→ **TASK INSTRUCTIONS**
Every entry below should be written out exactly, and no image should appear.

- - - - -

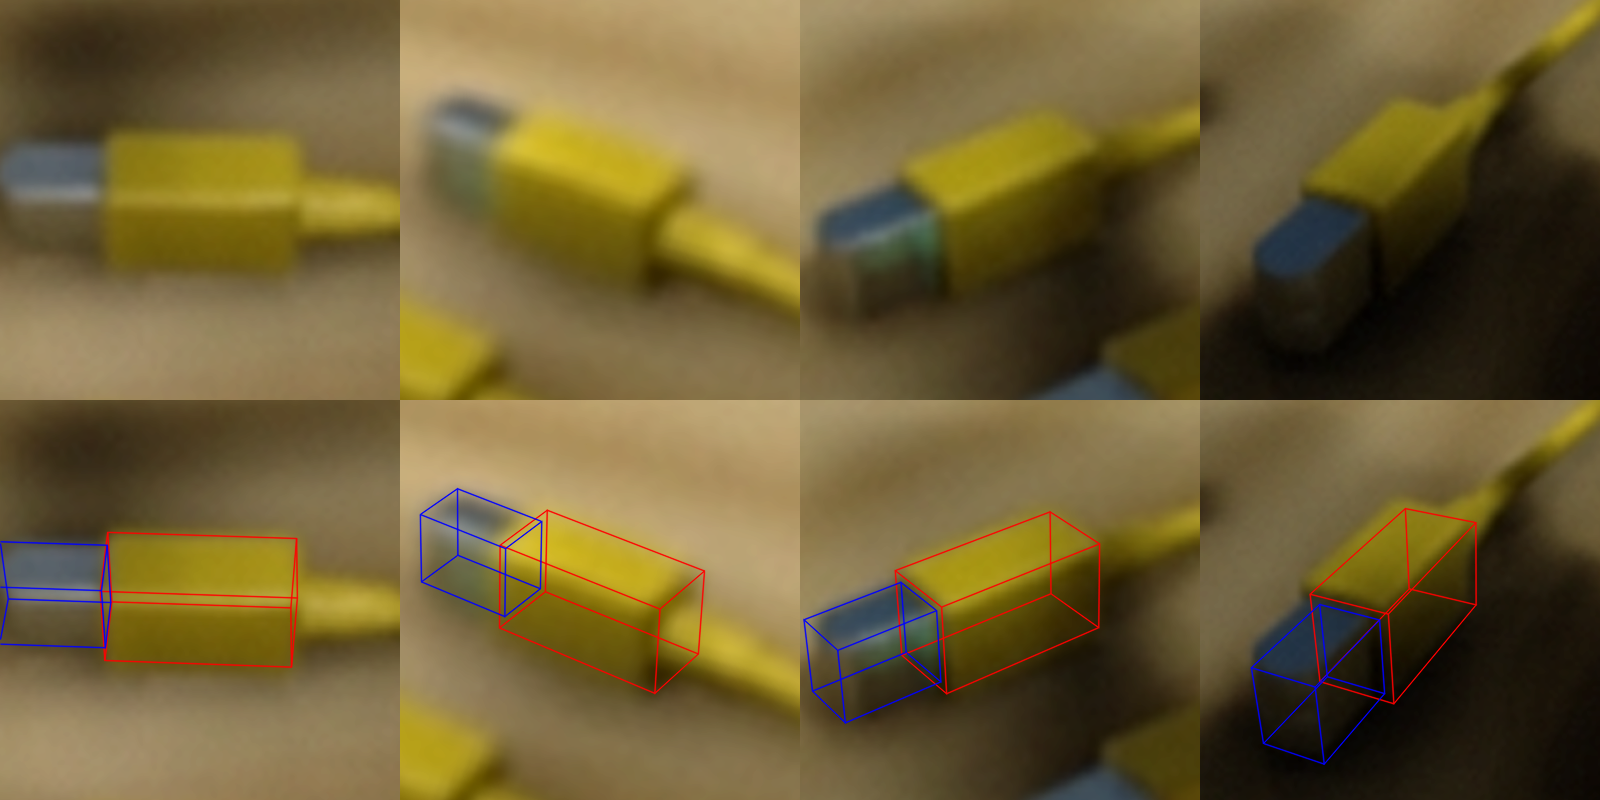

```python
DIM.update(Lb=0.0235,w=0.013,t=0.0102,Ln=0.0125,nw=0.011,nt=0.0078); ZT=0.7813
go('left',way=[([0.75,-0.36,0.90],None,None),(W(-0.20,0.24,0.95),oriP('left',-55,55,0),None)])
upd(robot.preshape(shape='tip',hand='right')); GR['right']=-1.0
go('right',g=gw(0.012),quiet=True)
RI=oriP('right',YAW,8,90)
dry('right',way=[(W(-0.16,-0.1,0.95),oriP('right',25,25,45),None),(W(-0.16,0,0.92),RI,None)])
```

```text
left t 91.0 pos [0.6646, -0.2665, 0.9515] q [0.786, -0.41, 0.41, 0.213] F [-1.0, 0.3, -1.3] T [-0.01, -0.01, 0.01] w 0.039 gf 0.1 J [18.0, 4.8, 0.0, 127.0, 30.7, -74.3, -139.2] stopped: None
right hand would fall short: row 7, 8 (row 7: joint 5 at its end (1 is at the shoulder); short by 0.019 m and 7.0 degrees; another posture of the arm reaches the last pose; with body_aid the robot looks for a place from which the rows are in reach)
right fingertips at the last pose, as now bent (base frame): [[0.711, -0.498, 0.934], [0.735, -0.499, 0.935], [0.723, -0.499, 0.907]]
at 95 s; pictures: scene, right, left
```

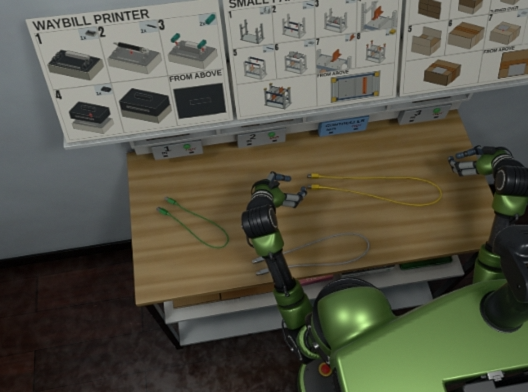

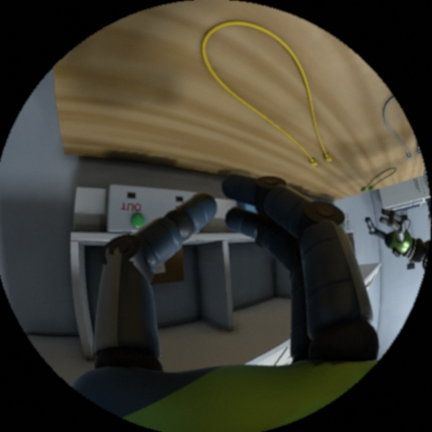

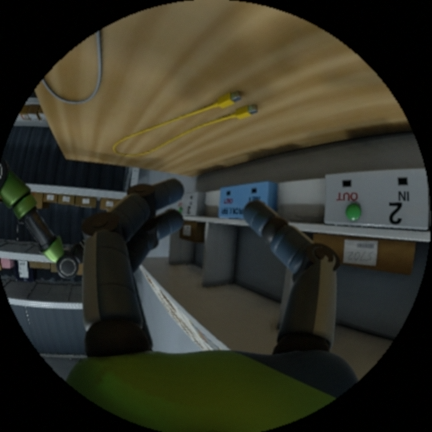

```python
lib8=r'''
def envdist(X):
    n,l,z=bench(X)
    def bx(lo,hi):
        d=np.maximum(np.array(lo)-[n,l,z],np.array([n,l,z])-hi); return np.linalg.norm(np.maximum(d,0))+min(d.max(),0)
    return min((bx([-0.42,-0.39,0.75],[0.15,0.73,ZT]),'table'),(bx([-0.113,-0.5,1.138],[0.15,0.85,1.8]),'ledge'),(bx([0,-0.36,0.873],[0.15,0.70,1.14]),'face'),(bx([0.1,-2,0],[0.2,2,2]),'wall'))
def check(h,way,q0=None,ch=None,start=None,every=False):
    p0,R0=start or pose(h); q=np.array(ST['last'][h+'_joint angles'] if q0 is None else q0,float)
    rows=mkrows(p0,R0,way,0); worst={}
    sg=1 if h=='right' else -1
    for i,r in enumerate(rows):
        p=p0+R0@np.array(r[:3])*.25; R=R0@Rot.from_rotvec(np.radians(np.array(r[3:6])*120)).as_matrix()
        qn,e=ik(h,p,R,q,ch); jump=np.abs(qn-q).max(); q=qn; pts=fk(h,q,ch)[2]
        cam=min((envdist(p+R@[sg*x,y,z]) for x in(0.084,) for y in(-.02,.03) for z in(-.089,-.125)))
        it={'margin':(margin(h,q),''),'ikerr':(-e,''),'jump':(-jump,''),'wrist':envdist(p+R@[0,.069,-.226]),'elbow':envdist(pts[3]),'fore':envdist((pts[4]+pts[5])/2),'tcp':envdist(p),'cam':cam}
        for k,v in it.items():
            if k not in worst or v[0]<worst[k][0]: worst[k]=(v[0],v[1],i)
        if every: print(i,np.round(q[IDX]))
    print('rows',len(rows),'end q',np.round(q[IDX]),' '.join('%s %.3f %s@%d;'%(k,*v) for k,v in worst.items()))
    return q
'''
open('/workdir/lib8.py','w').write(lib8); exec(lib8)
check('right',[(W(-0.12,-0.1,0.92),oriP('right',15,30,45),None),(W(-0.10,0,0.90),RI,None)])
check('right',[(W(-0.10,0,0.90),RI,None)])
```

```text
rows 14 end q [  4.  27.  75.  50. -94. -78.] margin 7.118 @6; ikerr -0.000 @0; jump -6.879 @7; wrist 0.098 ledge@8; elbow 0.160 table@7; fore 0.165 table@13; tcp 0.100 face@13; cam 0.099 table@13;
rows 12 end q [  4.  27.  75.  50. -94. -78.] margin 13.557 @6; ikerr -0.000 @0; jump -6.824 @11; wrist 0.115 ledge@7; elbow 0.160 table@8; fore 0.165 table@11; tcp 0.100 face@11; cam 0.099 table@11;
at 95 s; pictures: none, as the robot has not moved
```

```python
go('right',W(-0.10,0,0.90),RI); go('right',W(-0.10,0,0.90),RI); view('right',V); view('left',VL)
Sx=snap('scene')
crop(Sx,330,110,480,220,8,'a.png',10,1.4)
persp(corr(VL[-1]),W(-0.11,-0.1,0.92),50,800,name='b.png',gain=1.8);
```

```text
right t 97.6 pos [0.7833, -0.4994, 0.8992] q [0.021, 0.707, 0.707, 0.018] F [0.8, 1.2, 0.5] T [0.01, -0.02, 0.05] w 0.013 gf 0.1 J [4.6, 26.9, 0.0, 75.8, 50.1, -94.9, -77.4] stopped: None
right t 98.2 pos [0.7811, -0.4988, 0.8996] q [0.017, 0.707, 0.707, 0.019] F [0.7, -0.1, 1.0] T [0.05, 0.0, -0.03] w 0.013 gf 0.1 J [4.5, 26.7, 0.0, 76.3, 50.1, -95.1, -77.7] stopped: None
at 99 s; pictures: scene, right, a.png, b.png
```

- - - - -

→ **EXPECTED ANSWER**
```python
DIM.update(Lb=0.0235,w=0.013,t=0.0102,Ln=0.0125,nw=0.011,nt=0.0078); ZT=0.7813
go('left',way=[([0.75,-0.36,0.90],None,None),(W(-0.20,0.24,0.95),oriP('left',-55,55,0),None)])
upd(robot.preshape(shape='tip',hand='right')); GR['right']=-1.0
go('right',g=gw(0.012),quiet=True)
RI=oriP('right',YAW,8,90)
dry('right',way=[(W(-0.16,-0.1,0.95),oriP('right',25,25,45),None),(W(-0.16,0,0.92),RI,None)])
```

```text
left t 91.0 pos [0.6646, -0.2665, 0.9515] q [0.786, -0.41, 0.41, 0.213] F [-1.0, 0.3, -1.3] T [-0.01, -0.01, 0.01] w 0.039 gf 0.1 J [18.0, 4.8, 0.0, 127.0, 30.7, -74.3, -139.2] stopped: None
right hand would fall short: row 7, 8 (row 7: joint 5 at its end (1 is at the shoulder); short by 0.019 m and 7.0 degrees; another posture of the arm reaches the last pose; with body_aid the robot looks for a place from which the rows are in reach)
right fingertips at the last pose, as now bent (base frame): [[0.711, -0.498, 0.934], [0.735, -0.499, 0.935], [0.723, -0.499, 0.907]]
at 95 s; pictures: scene, right, left
```




```python
lib8=r'''
def envdist(X):
    n,l,z=bench(X)
    def bx(lo,hi):
        d=np.maximum(np.array(lo)-[n,l,z],np.array([n,l,z])-hi); return np.linalg.norm(np.maximum(d,0))+min(d.max(),0)
    return min((bx([-0.42,-0.39,0.75],[0.15,0.73,ZT]),'table'),(bx([-0.113,-0.5,1.138],[0.15,0.85,1.8]),'ledge'),(bx([0,-0.36,0.873],[0.15,0.70,1.14]),'face'),(bx([0.1,-2,0],[0.2,2,2]),'wall'))
def check(h,way,q0=None,ch=None,start=None,every=False):
    p0,R0=start or pose(h); q=np.array(ST['last'][h+'_joint angles'] if q0 is None else q0,float)
    rows=mkrows(p0,R0,way,0); worst={}
    sg=1 if h=='right' else -1
    for i,r in enumerate(rows):
        p=p0+R0@np.array(r[:3])*.25; R=R0@Rot.from_rotvec(np.radians(np.array(r[3:6])*120)).as_matrix()
        qn,e=ik(h,p,R,q,ch); jump=np.abs(qn-q).max(); q=qn; pts=fk(h,q,ch)[2]
        cam=min((envdist(p+R@[sg*x,y,z]) for x in(0.084,) for y in(-.02,.03) for z in(-.089,-.125)))
        it={'margin':(margin(h,q),''),'ikerr':(-e,''),'jump':(-jump,''),'wrist':envdist(p+R@[0,.069,-.226]),'elbow':envdist(pts[3]),'fore':envdist((pts[4]+pts[5])/2),'tcp':envdist(p),'cam':cam}
        for k,v in it.items():
            if k not in worst or v[0]<worst[k][0]: worst[k]=(v[0],v[1],i)
        if every: print(i,np.round(q[IDX]))
    print('rows',len(rows),'end q',np.round(q[IDX]),' '.join('%s %.3f %s@%d;'%(k,*v) for k,v in worst.items()))
    return q
'''
open('/workdir/lib8.py','w').write(lib8); exec(lib8)
check('right',[(W(-0.12,-0.1,0.92),oriP('right',15,30,45),None),(W(-0.10,0,0.90),RI,None)])
check('right',[(W(-0.10,0,0.90),RI,None)])
```

```text
rows 14 end q [  4.  27.  75.  50. -94. -78.] margin 7.118 @6; ikerr -0.000 @0; jump -6.879 @7; wrist 0.098 ledge@8; elbow 0.160 table@7; fore 0.165 table@13; tcp 0.100 face@13; cam 0.099 table@13;
rows 12 end q [  4.  27.  75.  50. -94. -78.] margin 13.557 @6; ikerr -0.000 @0; jump -6.824 @11; wrist 0.115 ledge@7; elbow 0.160 table@8; fore 0.165 table@11; tcp 0.100 face@11; cam 0.099 table@11;
at 95 s; pictures: none, as the robot has not moved
```

```python
go('right',W(-0.10,0,0.90),RI); go('right',W(-0.10,0,0.90),RI); view('right',V); view('left',VL)
Sx=snap('scene')
crop(Sx,330,110,480,220,8,'a.png',10,1.4)
persp(corr(VL[-1]),W(-0.11,-0.1,0.92),50,800,name='b.png',gain=1.8);
```

```text
right t 97.6 pos [0.7833, -0.4994, 0.8992] q [0.021, 0.707, 0.707, 0.018] F [0.8, 1.2, 0.5] T [0.01, -0.02, 0.05] w 0.013 gf 0.1 J [4.6, 26.9, 0.0, 75.8, 50.1, -94.9, -77.4] stopped: None
right t 98.2 pos [0.7811, -0.4988, 0.8996] q [0.017, 0.707, 0.707, 0.019] F [0.7, -0.1, 1.0] T [0.05, 0.0, -0.03] w 0.013 gf 0.1 J [4.5, 26.7, 0.0, 76.3, 50.1, -95.1, -77.7] stopped: None
at 99 s; pictures: scene, right, a.png, b.png
```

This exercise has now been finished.